時代が下り、清の時代「喜雀胡同(XiqueHutong/シーチュエフートン)」と改名。


地図、同上。


次の中華民国では、なぜか「喜鹊胡同」という名称が復活しているのが興味深い。

ちなみに、日本との関連で書いておけば、日本占領時、この胡同内には日本の医院
があった。

名前は、「坂口医院」。
住所は、喜鹊胡同二号
(『北京案内記』昭和十六年一月発行、新民印書館より)。


『最新北京市街地図』(東京アトラス社編纂、昭和十三年四月五日発行、複製)を
使用。


そして、復活した「喜鹊胡同」は1965年に「喜慶胡同(XiqingHutong/シーチンフートン)」
となる。

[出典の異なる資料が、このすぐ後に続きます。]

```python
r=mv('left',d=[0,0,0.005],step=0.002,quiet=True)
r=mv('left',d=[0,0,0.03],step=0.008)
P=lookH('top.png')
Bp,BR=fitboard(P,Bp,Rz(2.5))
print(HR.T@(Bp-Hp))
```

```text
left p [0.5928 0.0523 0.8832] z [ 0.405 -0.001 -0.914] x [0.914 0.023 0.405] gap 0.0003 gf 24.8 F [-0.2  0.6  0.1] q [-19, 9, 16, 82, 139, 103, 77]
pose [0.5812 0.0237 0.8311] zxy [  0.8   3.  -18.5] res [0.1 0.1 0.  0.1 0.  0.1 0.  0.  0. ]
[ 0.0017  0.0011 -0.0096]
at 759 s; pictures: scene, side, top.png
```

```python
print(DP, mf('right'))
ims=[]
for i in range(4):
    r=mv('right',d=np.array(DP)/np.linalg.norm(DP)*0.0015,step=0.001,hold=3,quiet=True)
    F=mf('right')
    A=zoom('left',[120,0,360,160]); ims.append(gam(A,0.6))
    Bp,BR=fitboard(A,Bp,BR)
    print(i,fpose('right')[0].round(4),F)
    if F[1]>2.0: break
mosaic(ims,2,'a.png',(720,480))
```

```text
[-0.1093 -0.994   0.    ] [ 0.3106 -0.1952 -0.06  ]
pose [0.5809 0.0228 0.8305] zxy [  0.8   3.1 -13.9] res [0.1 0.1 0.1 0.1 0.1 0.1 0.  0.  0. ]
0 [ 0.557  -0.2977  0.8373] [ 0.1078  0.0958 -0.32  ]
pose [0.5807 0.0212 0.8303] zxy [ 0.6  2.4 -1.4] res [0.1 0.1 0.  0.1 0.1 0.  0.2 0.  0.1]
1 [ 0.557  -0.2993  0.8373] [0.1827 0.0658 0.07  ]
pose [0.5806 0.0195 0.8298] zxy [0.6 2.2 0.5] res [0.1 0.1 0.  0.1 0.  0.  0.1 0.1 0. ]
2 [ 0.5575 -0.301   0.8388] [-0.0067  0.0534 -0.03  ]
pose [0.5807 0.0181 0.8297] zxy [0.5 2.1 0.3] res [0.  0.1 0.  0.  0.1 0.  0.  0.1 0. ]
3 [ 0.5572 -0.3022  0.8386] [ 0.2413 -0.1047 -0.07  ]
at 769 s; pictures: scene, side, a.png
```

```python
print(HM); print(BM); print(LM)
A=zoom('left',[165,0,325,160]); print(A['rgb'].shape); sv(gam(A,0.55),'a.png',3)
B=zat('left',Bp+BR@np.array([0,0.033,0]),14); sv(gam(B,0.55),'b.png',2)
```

しかし、この「喜慶胡同」は25年後の1990年に取り壊しの憂き目に遭遇。その跡地
には、北京市邮区中心局や天元大厦などが建てられた。天元大厦は、現在、湖南大厦(HUNAN
HOTEL)となっている。

決して正確とはいえないが、「喜慶胡同」があったのは次の地図のオレンジ色の
点線部分。

地図は百度地図。

もし、北京を旅する旅人に北京站近くに立ち寄る時間があったならば、昔、喜慶胡同
があった辺りをぜひ訪れてほしい。きっと、樹上に鹊の巣のある一本の老いた槐の木
を幻視するにちがいない。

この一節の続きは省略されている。